Elish meraih ponselnya.
"22.39." Ucap Elish singkat dan dibalas lototan mata Jovan yang membuat bulu kuduk Elish merinding.
"Kau.. bercanda, kan?" Tanya Jovan memastikan dan dibalas gelengan oleh Elish.
"Elish."
"Hm?"
"Bantu aku kembali."
"Kau gila?!"
Ketakutan Elish sudah hilang sepenuhnya hingga ia berani mengucapkan kata 'gila' pada Jovan.
"Aku serius. Kumohon. Bantu aku kembali ke rumah sakit." Jovan memohon pada Elish. Pria itu sangat panik. Matanya berkaca-kaca.
"Bagaimana aku membawamu?" Tanya Elish yang kini ikut panik.
"Taxi atau apapun, terserah. Cukup bawa aku kembali ke rumah sakit. Rumah sakit..." Kalimat Jovan terhenti.
"Rumah sakit... rumah sakit... apa nama rumah sakit itu?! Sial! Aku sudah lupa!"
Jovan semakin panik. Begitu juga Elish. Wajah Jovan tertunduk. Ia lemas.
Tiba-tiba Jovan mendongak dan menatap lesu Elish.
"Aku... sudah lupa semuanya.
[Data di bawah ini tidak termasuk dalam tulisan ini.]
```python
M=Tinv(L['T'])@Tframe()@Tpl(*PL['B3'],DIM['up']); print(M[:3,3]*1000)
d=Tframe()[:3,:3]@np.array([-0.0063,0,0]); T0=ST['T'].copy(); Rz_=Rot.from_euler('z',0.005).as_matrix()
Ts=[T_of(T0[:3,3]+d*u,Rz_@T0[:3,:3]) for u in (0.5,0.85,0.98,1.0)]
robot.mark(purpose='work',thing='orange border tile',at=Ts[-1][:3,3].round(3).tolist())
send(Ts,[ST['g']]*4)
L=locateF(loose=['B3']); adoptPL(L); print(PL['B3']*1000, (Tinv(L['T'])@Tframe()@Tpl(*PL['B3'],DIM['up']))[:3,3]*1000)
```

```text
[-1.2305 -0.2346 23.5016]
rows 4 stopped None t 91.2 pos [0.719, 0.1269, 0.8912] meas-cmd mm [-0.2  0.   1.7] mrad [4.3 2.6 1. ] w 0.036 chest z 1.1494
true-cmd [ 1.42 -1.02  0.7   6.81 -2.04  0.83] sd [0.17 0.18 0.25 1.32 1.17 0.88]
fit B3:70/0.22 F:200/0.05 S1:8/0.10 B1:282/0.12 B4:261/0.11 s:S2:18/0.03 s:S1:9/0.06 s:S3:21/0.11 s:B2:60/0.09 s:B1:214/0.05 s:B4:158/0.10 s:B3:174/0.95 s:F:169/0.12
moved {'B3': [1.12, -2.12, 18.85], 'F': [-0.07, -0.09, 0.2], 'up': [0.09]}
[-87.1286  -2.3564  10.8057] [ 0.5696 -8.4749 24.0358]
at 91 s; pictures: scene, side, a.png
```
Huu...huu..huu.." Jovan menangis sesegukan.
"Eh? Jovan? Hei!" Elish gelagapan melihat Jovan yang tiba-tiba menangis.
Jovan masih terus menangis. Elish yang tidak tega melihat pria itu menangis spontan memeluk Jovan dan mengelus punggung pria itu guna menenangkannya. Jovan balas memeluknya sambil terus menangis.
***
Cuit...cuit...cuit..
Hari sudah pagi.
Jovan terlelap di tempat tidur Elish dengan Elish yang juga terlelap di sampingnya. Mereka tidur dengan tubuh yang masih berpelukan.
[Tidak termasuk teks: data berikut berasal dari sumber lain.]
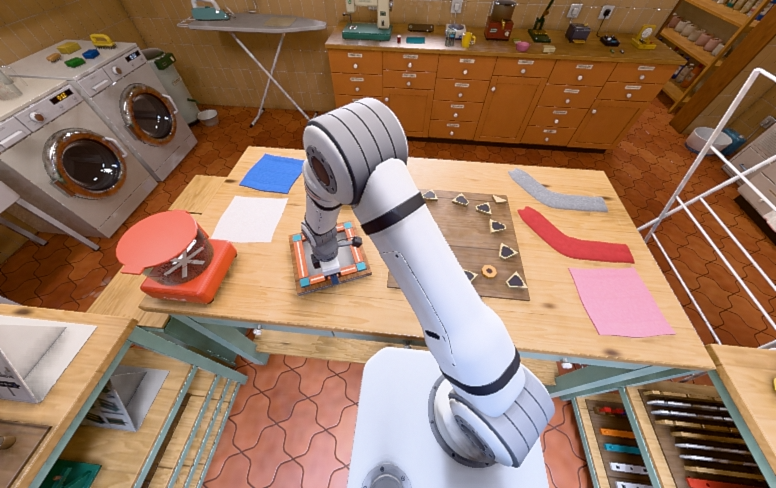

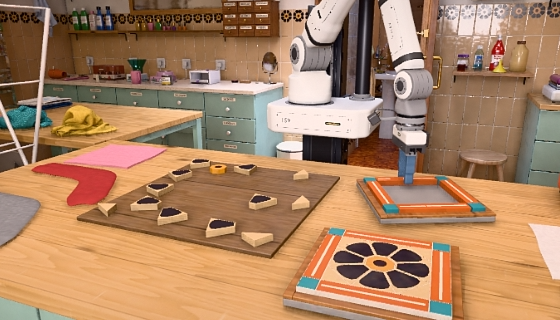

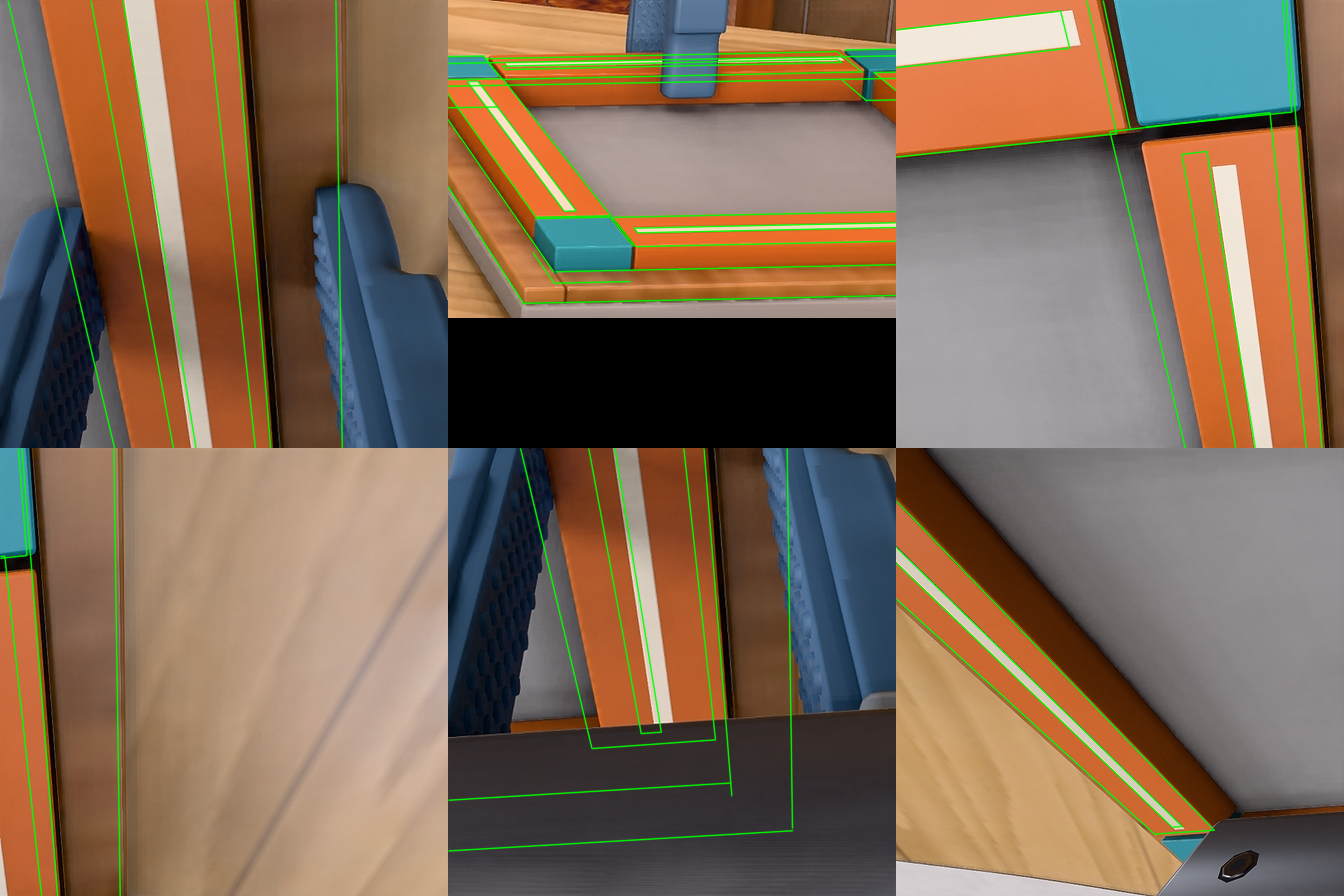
Cahaya matahari dari jendela kamar yang mengenai mata Elish yang tadinya tertutup kini terbuka perlahan. Begitu matanya sudah sepenuhnya terbuka, ia mendapati sosok Jovan yang masih berada di pelukannya.
Entah mengapa, gadis itu tidak langsung melepaskan tubuh mereka. Melainkan semakin mengeratkan pelukannya.
Dasar bocah tua bodoh. - Pikir Elish sambil tersenyum.
Gadis itu melanjutkan tidurnya sambil terus tersenyum mengingat wajah Jovan yang menurutnya sangat menggemaskan saat menangis semalam.